Par un jugement nos 2500896, 2503043 du 23 décembre 2025, le tribunal administratif de Châlons-en-Champagne a rejeté ses demandes.
Procédure devant la cour :
Par une requête enregistrée le 21 janvier 2026, M. B…, représenté par Me Mainnevret, demande à la cour :
1°) d’annuler ce jugement du 23 décembre 2025 ;
2°) d’annuler la décision du 14 août 2025 portant interdiction de retour sur le territoire français ;
3°) de mettre à la charge de l’Etat la somme de 1 200 euros à verser à son conseil en application de l’article 37 de la loi du 10 juillet 1991 ou, dans l’hypothèse où il ne serait pas admis au bénéfice de l’aide juridictionnelle, à lui-même en application de l’article L. 761-1 du code de justice administrative.
Il soutient que la décision portant interdiction de retour sur le territoire français méconnaît l’article 8 de la convention européenne de sauvegarde des droits de l’homme et des libertés fondamentales et est entachée d’erreur manifeste d’appréciation.
M. B… a été admis au bénéfice de l’aide juridictionnelle totale par une décision du 30 avril 2026.
Vu les autres pièces du dossier.
Vu :
- la convention européenne de sauvegarde des droits de l’homme et des libertés fondamentales ;
- le code de l’entrée et du séjour des étrangers et du droit d’asile ;
- la loi n° 91-647 du 10 juillet 1991 ;
- le code de justice administrative.
La présidente de la cour administrative d’appel de Nancy a désigné Mme Kohler, présidente-assesseure, pour signer les ordonnances visées à l’article R. 222-1 du code de justice administrative.
Considérant ce qui suit :
M. B…, ressortissant camerounais, est entré sur le territoire français, selon ses déclarations, le 17 décembre 2015. Le 23 octobre 2023, il a sollicité son admission exceptionnelle au séjour. Le silence gardé sur cette demande a fait naître une décision implicite de rejet. Par un arrêté du 14 août 2025, le préfet de la Marne a refusé de lui délivrer un titre de séjour, l’a obligé à quitter le territoire français dans un délai de trente jours et a fixé le pays à destination duquel il pourra être reconduit à l’expiration de ce délai. M. B… fait appel du jugement du 23 décembre 2025 en tant que, par ce jugement, le tribunal administratif de Châlons-en-Champagne a rejeté sa demande tendant à l’annulation de la décision du 14 août 2025 portant interdiction de retour sur le territoire français.

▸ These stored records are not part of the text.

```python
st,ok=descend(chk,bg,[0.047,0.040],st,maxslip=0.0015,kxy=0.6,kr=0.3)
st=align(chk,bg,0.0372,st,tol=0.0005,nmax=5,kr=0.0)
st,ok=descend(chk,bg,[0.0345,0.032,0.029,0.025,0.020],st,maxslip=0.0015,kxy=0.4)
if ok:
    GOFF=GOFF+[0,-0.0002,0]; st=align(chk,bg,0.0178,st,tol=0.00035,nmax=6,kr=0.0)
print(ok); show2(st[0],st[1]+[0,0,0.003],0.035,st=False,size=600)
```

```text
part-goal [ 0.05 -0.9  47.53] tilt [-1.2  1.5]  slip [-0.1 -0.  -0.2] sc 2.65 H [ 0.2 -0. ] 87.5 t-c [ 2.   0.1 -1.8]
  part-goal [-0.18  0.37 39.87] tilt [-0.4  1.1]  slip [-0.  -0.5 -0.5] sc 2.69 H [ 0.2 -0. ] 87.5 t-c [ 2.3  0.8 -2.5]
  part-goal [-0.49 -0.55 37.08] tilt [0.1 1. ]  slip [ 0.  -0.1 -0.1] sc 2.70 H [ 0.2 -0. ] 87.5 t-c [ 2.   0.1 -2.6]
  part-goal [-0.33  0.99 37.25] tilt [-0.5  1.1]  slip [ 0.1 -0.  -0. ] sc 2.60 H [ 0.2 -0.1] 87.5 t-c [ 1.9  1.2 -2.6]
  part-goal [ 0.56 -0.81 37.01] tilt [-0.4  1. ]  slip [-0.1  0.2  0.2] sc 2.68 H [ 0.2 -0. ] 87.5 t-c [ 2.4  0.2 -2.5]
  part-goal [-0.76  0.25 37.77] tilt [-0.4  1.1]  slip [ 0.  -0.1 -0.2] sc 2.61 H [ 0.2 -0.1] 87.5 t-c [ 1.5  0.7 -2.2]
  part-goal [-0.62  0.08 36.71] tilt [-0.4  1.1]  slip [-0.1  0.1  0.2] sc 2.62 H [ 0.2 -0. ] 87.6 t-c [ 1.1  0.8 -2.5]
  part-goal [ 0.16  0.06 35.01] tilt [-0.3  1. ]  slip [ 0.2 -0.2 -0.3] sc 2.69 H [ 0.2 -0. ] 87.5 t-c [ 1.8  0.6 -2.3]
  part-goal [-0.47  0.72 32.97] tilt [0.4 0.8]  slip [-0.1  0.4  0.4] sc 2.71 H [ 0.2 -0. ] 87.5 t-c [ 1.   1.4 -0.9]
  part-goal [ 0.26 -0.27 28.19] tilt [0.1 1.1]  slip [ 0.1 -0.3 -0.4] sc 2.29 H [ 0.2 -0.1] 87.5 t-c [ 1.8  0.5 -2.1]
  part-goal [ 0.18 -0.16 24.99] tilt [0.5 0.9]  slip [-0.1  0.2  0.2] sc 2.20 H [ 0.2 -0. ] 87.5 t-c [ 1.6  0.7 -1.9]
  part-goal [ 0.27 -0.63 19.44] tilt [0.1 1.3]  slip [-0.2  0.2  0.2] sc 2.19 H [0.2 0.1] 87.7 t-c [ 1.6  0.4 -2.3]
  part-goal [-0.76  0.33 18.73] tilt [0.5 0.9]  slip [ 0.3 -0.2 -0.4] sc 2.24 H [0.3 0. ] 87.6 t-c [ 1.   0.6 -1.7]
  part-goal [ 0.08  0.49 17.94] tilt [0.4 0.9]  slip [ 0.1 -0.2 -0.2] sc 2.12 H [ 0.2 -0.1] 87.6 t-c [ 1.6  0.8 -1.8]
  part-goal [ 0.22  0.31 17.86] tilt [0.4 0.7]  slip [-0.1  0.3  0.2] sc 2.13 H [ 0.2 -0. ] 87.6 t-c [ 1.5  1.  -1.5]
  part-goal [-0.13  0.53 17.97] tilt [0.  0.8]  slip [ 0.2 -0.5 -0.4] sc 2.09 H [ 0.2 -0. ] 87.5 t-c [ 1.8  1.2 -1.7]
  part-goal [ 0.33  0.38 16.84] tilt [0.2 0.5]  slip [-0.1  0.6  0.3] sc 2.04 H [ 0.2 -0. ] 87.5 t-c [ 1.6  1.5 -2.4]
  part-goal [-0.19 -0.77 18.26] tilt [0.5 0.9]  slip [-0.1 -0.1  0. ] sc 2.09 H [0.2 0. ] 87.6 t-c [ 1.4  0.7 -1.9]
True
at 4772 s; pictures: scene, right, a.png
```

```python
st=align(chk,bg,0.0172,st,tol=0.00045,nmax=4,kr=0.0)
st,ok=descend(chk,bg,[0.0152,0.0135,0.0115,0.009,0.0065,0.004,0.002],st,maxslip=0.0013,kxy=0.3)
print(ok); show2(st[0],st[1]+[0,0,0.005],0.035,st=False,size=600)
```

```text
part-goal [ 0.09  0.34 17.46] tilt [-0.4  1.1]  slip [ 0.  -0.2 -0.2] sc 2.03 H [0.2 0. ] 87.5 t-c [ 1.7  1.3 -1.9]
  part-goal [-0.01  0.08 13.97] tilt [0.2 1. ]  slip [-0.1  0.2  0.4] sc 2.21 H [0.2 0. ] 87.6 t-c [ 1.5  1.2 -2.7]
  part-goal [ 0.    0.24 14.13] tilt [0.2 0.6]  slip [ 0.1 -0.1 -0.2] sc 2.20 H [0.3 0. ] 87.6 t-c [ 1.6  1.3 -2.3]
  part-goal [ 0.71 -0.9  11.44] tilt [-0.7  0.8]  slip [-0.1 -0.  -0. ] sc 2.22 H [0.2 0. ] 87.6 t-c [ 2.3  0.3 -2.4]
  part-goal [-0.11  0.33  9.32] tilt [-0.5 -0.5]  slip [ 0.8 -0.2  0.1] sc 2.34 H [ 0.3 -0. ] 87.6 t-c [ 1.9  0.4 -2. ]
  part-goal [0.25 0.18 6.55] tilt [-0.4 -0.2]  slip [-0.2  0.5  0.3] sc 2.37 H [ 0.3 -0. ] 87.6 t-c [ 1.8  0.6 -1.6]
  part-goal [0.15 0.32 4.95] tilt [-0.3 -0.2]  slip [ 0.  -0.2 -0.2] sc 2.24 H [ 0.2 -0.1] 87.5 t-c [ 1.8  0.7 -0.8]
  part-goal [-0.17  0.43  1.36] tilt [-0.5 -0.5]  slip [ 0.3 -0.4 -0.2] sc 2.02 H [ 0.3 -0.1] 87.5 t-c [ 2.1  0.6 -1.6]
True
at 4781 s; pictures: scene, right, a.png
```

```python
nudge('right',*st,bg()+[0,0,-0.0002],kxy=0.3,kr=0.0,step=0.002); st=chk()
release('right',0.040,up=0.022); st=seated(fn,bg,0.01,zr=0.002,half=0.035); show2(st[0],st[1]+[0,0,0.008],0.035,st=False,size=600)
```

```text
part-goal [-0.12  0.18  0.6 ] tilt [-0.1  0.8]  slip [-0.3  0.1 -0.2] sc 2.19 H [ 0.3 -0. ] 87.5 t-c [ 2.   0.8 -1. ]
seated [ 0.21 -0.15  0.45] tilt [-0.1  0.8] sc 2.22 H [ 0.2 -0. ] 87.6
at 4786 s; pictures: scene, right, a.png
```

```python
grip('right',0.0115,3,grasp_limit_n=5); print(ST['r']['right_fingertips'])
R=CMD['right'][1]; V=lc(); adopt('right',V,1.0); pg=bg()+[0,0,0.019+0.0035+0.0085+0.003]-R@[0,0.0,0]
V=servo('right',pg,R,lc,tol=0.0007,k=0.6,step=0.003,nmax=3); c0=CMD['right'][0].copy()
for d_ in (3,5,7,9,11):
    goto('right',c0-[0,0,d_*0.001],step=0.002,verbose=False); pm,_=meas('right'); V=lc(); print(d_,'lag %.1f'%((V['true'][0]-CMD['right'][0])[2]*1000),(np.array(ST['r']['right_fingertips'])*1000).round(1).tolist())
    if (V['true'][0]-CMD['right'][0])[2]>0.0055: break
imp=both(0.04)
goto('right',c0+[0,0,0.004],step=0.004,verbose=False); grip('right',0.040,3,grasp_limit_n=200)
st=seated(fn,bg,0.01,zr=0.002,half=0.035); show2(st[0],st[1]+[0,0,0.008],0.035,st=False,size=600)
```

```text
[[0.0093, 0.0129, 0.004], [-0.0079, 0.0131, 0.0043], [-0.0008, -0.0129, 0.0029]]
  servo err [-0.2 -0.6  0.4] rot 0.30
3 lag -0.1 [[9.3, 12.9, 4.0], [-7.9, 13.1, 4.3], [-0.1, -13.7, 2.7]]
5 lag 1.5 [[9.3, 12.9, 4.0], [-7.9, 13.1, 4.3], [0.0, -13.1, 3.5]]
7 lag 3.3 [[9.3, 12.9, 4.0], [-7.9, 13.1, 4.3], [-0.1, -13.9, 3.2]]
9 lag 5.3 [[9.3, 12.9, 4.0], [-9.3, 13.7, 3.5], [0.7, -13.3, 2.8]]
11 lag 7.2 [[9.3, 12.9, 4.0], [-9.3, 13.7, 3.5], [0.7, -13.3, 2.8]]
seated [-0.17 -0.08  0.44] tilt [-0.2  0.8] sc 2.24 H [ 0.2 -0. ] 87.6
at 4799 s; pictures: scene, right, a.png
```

Aux termes du dernier alinéa de l’article R. 222-1 du code de justice administrative : « (…) les autres magistrats ayant le grade de président désignés à cet effet par le président de la cour peuvent, en outre, par ordonnance, rejeter (…) après l’expiration du délai de recours ou, lorsqu’un mémoire complémentaire a été annoncé, après la production de ce mémoire les requêtes d’appel manifestement dépourvues de fondement (…) ».
Aux termes de l’article 8 de la convention européenne de sauvegarde des droits de l’homme et des libertés fondamentales : « 1. Toute personne a droit au respect de sa vie privée et familiale, de son domicile et de sa correspondance. / 2. Il ne peut y avoir ingérence d’une autorité publique dans l’exercice de ce droit que pour autant que cette ingérence est prévue par la loi et qu’elle constitue une mesure qui, dans une société démocratique, est nécessaire à la sécurité nationale, à la sûreté publique, au bien-être économique du pays, à la défense de l’ordre et à la prévention des infractions pénales, à la protection de la santé ou de la morale, ou à la protection des droits et libertés d’autrui ».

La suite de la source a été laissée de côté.